Vol.33, No.1, 2022, pp.415-428, doi:10.32604/iasc.2022.022860
OPEN ACCESS
ARTICLE
Optimized Compressive Sensing Based ECG Signal Compression and Reconstruction
  • Ishani Mishra1,*, Sanjay Jain2
1 Department of ECE, New Horizon College of Engineering, Bengaluru, 560103, India
2 Department of ECE, CMR Institute of Technology, Bangalore, 560037, India
* Corresponding Author: Ishani Mishra. Email:
Received 20 August 2021; Accepted 11 October 2021; Issue published 05 January 2022
Abstract
In wireless body sensor network (WBSN), the set of electrocardiograms (ECG) data which is collected from sensor nodes and transmitted to the server remotely supports the experts to monitor the health of a patient. However, due to the size of the ECG data, the performance of the signal compression and reconstruction is degraded. For efficient wireless transmission of ECG data, compressive sensing (CS) frame work plays significant role recently in WBSN. So, this work focuses to present CS for ECG signal compression and reconstruction. Although CS minimizes mean square error (MSE), compression rate and reconstruction probability of the CS is further to be improved. In this paper, we provide an efficient compressive sensing framework which strives to improve the reconstruction process, by adjusting the sensing matrix during the compression phase using the rain optimization algorithm (ROA). With the optimal sensing matrix, the compressed signal is reconstructed using Step Size optimized Sparsity Adaptive Matching Pursuit algorithm (SAMP).
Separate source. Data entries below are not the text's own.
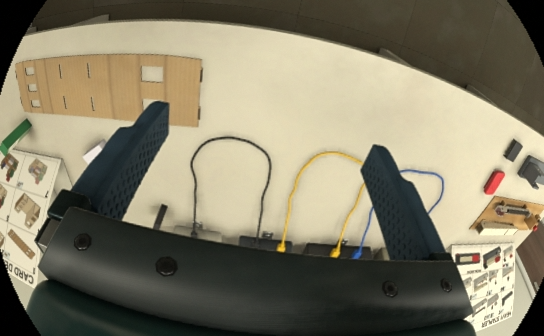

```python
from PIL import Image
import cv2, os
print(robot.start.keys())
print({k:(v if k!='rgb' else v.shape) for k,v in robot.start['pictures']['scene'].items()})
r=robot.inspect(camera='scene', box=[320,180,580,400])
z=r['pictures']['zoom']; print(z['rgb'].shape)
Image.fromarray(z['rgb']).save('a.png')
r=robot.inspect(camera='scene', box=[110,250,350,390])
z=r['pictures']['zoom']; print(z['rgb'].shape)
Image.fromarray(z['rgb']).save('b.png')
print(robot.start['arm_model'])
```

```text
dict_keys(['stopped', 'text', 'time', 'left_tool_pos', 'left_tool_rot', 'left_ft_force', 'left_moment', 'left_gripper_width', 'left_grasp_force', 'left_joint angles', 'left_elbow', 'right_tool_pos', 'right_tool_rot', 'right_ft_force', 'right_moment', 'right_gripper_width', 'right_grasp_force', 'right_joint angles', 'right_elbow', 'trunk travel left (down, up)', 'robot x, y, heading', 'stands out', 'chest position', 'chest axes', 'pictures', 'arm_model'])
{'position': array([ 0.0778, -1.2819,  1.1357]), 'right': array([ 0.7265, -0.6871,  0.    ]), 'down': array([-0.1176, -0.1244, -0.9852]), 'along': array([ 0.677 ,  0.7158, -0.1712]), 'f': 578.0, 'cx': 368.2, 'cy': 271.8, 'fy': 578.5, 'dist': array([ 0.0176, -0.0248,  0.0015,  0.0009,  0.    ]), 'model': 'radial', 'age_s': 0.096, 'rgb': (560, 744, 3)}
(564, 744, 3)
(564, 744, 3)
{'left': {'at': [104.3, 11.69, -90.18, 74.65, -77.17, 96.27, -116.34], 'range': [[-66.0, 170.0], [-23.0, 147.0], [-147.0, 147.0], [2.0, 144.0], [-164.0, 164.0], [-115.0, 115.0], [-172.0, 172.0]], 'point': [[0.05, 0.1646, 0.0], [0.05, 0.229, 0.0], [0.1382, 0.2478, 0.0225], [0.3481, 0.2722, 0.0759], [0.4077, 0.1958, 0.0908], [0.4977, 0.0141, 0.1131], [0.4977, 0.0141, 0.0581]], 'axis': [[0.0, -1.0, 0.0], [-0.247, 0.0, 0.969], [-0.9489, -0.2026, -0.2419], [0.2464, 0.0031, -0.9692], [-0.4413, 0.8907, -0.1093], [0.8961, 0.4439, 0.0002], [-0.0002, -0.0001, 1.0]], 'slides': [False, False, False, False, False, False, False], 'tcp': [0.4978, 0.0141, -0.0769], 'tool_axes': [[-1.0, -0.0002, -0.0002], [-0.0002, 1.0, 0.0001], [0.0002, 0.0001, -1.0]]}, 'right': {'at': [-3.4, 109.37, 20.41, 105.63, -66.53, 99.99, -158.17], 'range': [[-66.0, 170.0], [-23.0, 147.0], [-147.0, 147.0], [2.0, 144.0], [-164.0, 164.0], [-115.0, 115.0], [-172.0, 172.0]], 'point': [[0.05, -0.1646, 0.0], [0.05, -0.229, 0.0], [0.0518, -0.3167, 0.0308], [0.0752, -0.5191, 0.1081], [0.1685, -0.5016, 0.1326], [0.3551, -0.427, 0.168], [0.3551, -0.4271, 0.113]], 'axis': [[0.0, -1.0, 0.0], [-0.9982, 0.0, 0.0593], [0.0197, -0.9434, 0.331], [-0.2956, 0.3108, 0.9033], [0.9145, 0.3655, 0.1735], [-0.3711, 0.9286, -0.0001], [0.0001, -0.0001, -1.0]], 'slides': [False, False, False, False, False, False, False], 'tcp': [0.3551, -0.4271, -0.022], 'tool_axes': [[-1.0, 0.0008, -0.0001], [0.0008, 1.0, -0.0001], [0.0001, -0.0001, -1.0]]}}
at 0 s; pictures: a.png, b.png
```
The results of this work demonstrate that the optimised CS framework achieves a higher compression rate and probability of reconstruction than the standard CS framework.
Keywords
Wireless body sensor network (WBSN); optimized compressive sensing; step size optimized sparsity adaptive matching pursuit algorithm (SAMP); rain optimization algorithm (ROA)
Cite This Article
I. Mishra and S. Jain, "Optimized compressive sensing based ecg signal compression and reconstruction," Intelligent Automation & Soft Computing, vol. 33, no.1, pp. 415–428, 2022.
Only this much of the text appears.